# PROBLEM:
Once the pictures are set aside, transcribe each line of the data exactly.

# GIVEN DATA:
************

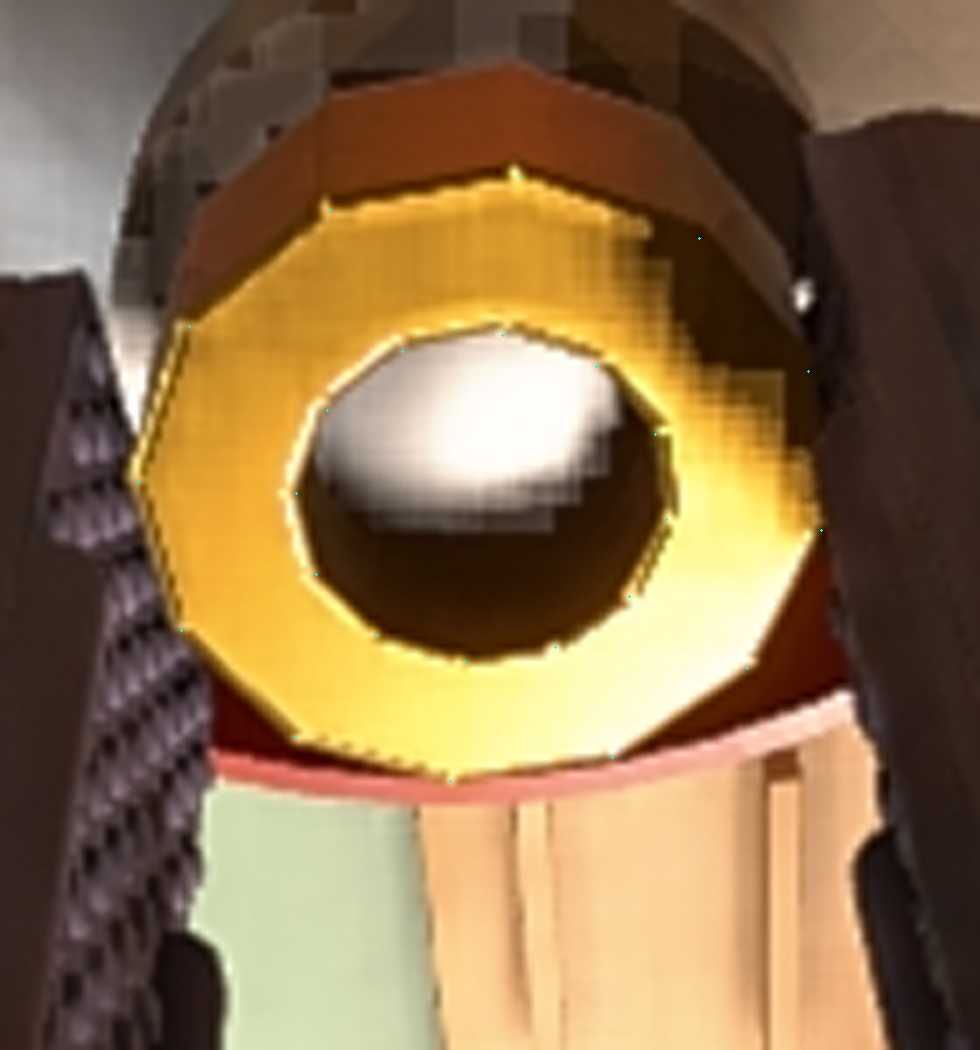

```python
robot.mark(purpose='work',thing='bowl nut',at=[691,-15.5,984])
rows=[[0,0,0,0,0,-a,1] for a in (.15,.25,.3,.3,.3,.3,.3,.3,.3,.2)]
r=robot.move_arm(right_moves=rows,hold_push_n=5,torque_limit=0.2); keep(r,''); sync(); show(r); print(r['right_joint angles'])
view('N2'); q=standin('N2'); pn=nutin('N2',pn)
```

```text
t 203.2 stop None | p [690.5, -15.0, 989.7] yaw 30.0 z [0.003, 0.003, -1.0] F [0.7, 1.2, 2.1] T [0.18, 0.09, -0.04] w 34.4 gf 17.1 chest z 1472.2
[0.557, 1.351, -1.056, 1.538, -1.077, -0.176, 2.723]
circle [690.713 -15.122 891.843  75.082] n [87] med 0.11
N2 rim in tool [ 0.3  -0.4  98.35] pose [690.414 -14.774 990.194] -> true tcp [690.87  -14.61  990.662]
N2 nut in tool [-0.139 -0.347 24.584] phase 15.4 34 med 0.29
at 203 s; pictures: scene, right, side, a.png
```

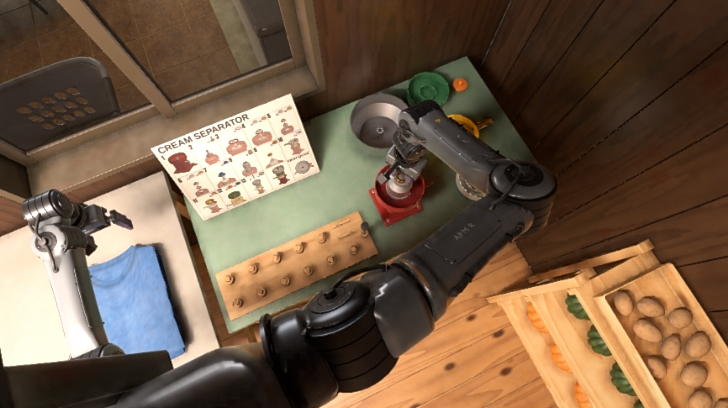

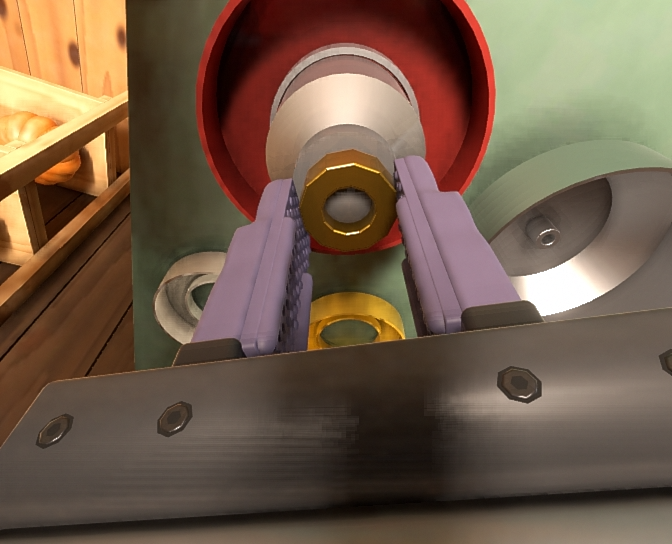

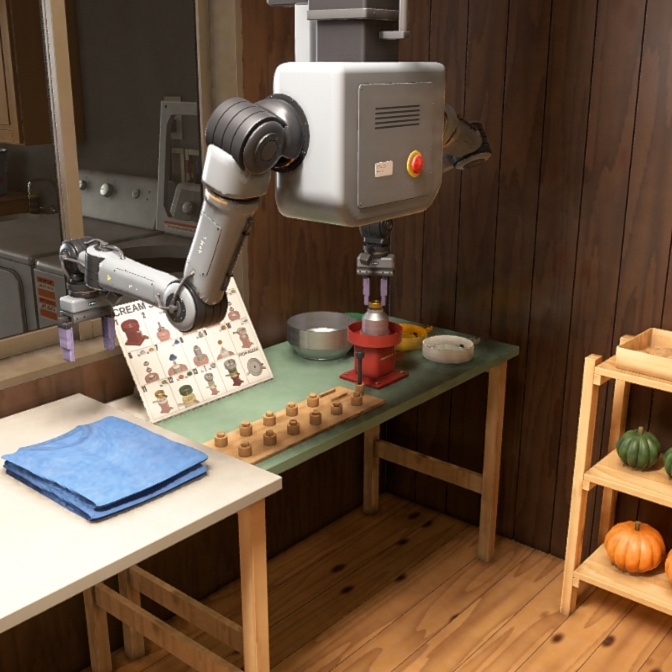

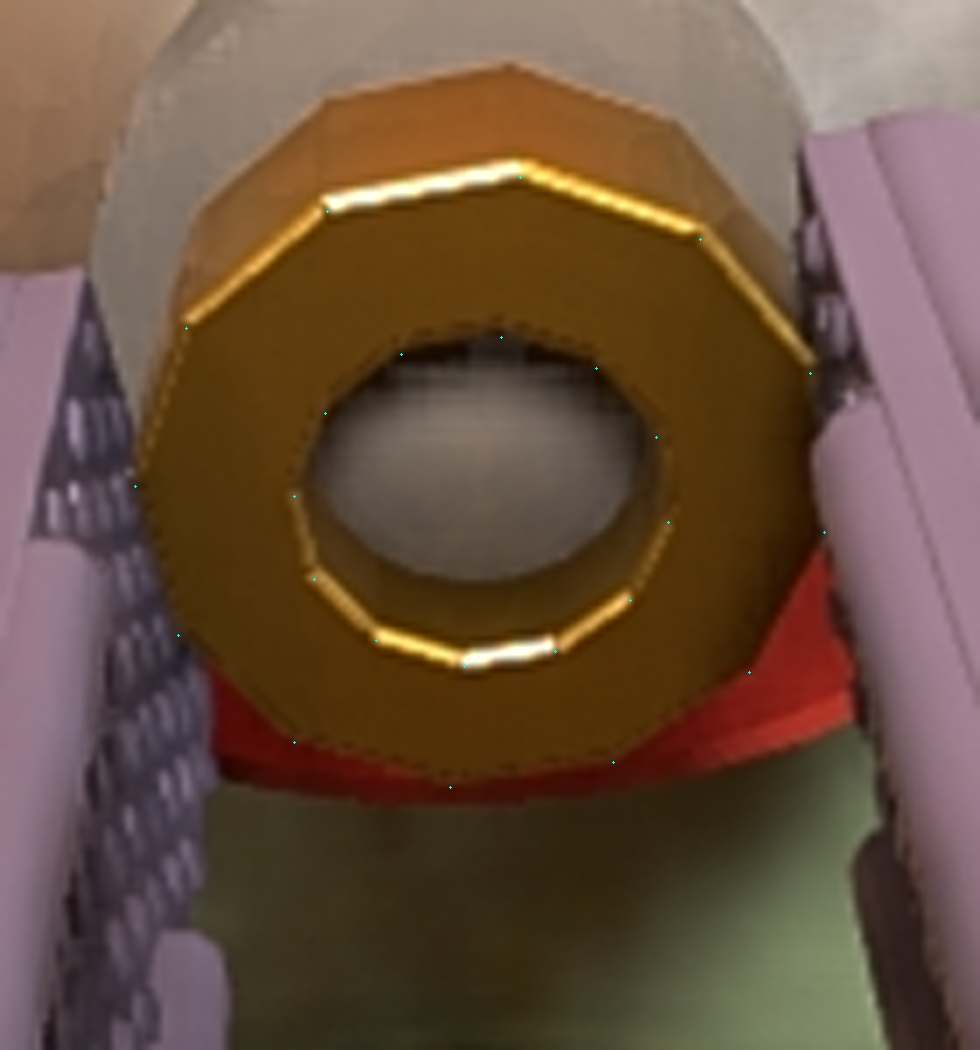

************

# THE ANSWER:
```python
robot.mark(purpose='work',thing='bowl nut',at=[691,-15.5,984])
rows=[[0,0,0,0,0,-a,1] for a in (.15,.25,.3,.3,.3,.3,.3,.3,.3,.2)]
r=robot.move_arm(right_moves=rows,hold_push_n=5,torque_limit=0.2); keep(r,''); sync(); show(r); print(r['right_joint angles'])
view('N2'); q=standin('N2'); pn=nutin('N2',pn)
```

```text
t 203.2 stop None | p [690.5, -15.0, 989.7] yaw 30.0 z [0.003, 0.003, -1.0] F [0.7, 1.2, 2.1] T [0.18, 0.09, -0.04] w 34.4 gf 17.1 chest z 1472.2
[0.557, 1.351, -1.056, 1.538, -1.077, -0.176, 2.723]
circle [690.713 -15.122 891.843  75.082] n [87] med 0.11
N2 rim in tool [ 0.3  -0.4  98.35] pose [690.414 -14.774 990.194] -> true tcp [690.87  -14.61  990.662]
N2 nut in tool [-0.139 -0.347 24.584] phase 15.4 34 med 0.29
at 203 s; pictures: scene, right, side, a.png
```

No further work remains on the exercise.